NIPPON GOMU KYOKAISHI Volume 73, Issue 9

Rubber Reinforcement by Carbonized Chaff Powder

We examined the effectiveness of the powdered charcoal made from rice chaff as a reinforcement material of rubber. There are few reports that describing the use of carbonized chaff as a reinforcement of rubber. We found that this carbonized chaff manifested a reinforcing effect almost equivalent to that of carbon black, if a silane coupling was applied. The particle size of the carbonized chaff was about 1μm, although some particles with a size of 20-30μm were produced by the usual crushing method. This may be a reason why the breaking strength of the carbonized chaff reinforced rubber was a little weaker than that of the carbon black reinforced rubber. However, if silane coupling processing was applied, the strength of carbonized chaff rubber became the same as that of talc and clay reinforced rubber.

Controlling of Higher Order Structure and Friction/Abrasion of Polyurethane by Surface Modification, Part 2.

Surface layer of Polyurethane elastomers (PUEs) was modified by the use of polymeric isocyanate (PMDI). PUEs were prepared from poly (oxytetrametylene) glycol (PTMG, Mn=2037), or poly(ethylene adipate) glycol (PEA, Mn=2015), 4, 4′-diphenyl methane diisocyanate (MDI), and 1, 4-butane diol (BD)/trimethylol propane (TMP). PMDI was penetrated into the surface layer of PUEs and reacted with methanol and fluoro alchol. Morphology, friction and abrasion characterization of the modified PUEs were studied by means of FT-IR, polarizing microscope, Heidon friction tester and DIN abrasion tester. The modified PUEs exhibited lower friction coefficient and higher abrasion resistance compared with the unmodified PUE.

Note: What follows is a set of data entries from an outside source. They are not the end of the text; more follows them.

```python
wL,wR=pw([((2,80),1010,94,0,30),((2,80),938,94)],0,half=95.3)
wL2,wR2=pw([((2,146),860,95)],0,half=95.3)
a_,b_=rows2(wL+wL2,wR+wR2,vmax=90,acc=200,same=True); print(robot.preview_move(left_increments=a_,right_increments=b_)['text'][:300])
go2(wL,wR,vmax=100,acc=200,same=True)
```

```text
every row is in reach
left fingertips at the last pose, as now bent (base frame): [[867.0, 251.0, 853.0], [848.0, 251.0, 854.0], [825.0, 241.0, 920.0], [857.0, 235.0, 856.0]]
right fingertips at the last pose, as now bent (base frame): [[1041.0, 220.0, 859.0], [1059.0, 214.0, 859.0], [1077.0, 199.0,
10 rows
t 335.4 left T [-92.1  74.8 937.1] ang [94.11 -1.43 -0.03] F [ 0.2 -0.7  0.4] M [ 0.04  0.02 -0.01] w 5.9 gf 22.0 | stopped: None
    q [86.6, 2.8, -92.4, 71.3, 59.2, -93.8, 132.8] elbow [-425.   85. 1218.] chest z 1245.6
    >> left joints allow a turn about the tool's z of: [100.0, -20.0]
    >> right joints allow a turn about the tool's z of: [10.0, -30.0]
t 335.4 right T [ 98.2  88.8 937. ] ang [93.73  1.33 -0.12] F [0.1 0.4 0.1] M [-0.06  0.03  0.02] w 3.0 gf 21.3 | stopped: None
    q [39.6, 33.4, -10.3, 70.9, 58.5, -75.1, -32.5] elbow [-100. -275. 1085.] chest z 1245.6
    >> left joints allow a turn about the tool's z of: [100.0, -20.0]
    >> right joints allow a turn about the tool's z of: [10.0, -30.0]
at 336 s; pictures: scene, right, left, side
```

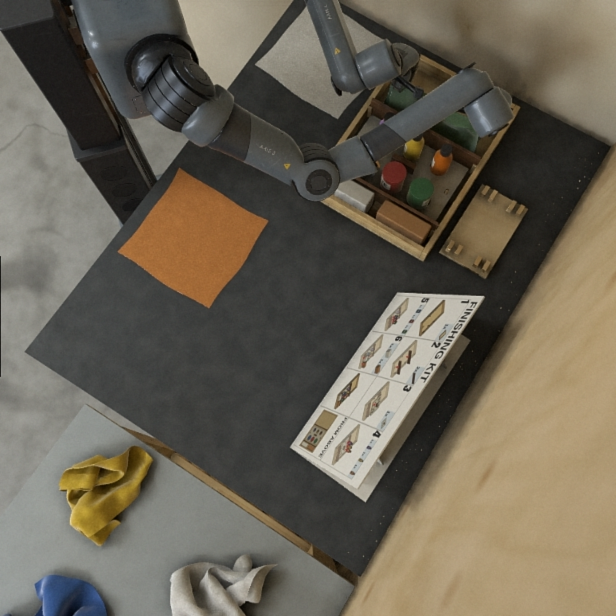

Static and Fatigue Shear Characteristics of Rubber-Metal Laminated Bearings Partially Using High Tearing Rubber at Their Edge under Compression

The effect of the partial use of high tearing strength rubber at the edge of rubber-metal laminated bearings was examined. The static or cyclic fatigue shear loads were applied to the circular rubber bearing subjected to compressive load at room temperature. The specimens having a chambered edge at the laminating steel plates were also used.
The crack initiation was significantly delayed due to the use of high tearing strength rubber under static load, regardless of the edge shape of the steel plates and compressive load. For conventional rubber-metal laminated bearings fabricated by one kind of rubber, the edge shape affected the nominal shear strain at crack initiation in case of static low compression.
The shear modulus of the specimens with high tearing strength rubber under cyclic loading was slightly lower than that of conventional one. The visco-elastic tangential loss at 5Hz vibration was slightly decreased with an increase of the number of cyclic loading. This change was not related with the material and the magnitude of compressive load. The tangential loss for the specimen with high tearing strength rubber was larger than that of conventional one, and was affected by the compressive load at high frequencies (10Hz and 20Hz).